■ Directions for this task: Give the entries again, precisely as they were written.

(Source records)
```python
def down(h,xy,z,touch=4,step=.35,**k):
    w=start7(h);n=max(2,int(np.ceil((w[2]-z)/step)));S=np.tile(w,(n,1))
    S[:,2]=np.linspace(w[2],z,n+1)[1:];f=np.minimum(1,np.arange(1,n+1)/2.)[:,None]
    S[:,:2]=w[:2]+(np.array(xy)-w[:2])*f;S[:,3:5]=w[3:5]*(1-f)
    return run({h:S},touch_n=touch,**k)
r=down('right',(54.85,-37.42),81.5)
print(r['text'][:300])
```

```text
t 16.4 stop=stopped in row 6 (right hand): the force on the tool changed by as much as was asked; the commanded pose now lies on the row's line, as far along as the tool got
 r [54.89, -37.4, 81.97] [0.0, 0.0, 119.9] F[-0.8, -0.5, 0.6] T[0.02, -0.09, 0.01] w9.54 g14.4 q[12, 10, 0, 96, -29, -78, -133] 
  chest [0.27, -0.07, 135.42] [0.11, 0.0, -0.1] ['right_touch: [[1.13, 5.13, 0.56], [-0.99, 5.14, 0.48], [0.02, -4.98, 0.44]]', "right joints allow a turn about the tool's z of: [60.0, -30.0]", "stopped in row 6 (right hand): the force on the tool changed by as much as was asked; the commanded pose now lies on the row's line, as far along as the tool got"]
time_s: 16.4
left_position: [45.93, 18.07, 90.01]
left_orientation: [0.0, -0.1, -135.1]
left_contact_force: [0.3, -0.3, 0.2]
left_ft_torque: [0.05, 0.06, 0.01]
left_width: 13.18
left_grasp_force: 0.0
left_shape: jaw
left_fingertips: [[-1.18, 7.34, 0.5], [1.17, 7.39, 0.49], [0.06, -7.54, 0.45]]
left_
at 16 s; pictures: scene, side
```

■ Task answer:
```python
def down(h,xy,z,touch=4,step=.35,**k):
    w=start7(h);n=max(2,int(np.ceil((w[2]-z)/step)));S=np.tile(w,(n,1))
    S[:,2]=np.linspace(w[2],z,n+1)[1:];f=np.minimum(1,np.arange(1,n+1)/2.)[:,None]
    S[:,:2]=w[:2]+(np.array(xy)-w[:2])*f;S[:,3:5]=w[3:5]*(1-f)
    return run({h:S},touch_n=touch,**k)
r=down('right',(54.85,-37.42),81.5)
print(r['text'][:300])
```

```text
t 16.4 stop=stopped in row 6 (right hand): the force on the tool changed by as much as was asked; the commanded pose now lies on the row's line, as far along as the tool got
 r [54.89, -37.4, 81.97] [0.0, 0.0, 119.9] F[-0.8, -0.5, 0.6] T[0.02, -0.09, 0.01] w9.54 g14.4 q[12, 10, 0, 96, -29, -78, -133] 
  chest [0.27, -0.07, 135.42] [0.11, 0.0, -0.1] ['right_touch: [[1.13, 5.13, 0.56], [-0.99, 5.14, 0.48], [0.02, -4.98, 0.44]]', "right joints allow a turn about the tool's z of: [60.0, -30.0]", "stopped in row 6 (right hand): the force on the tool changed by as much as was asked; the commanded pose now lies on the row's line, as far along as the tool got"]
time_s: 16.4
left_position: [45.93, 18.07, 90.01]
left_orientation: [0.0, -0.1, -135.1]
left_contact_force: [0.3, -0.3, 0.2]
left_ft_torque: [0.05, 0.06, 0.01]
left_width: 13.18
left_grasp_force: 0.0
left_shape: jaw
left_fingertips: [[-1.18, 7.34, 0.5], [1.17, 7.39, 0.49], [0.06, -7.54, 0.45]]
left_
at 16 s; pictures: scene, side
```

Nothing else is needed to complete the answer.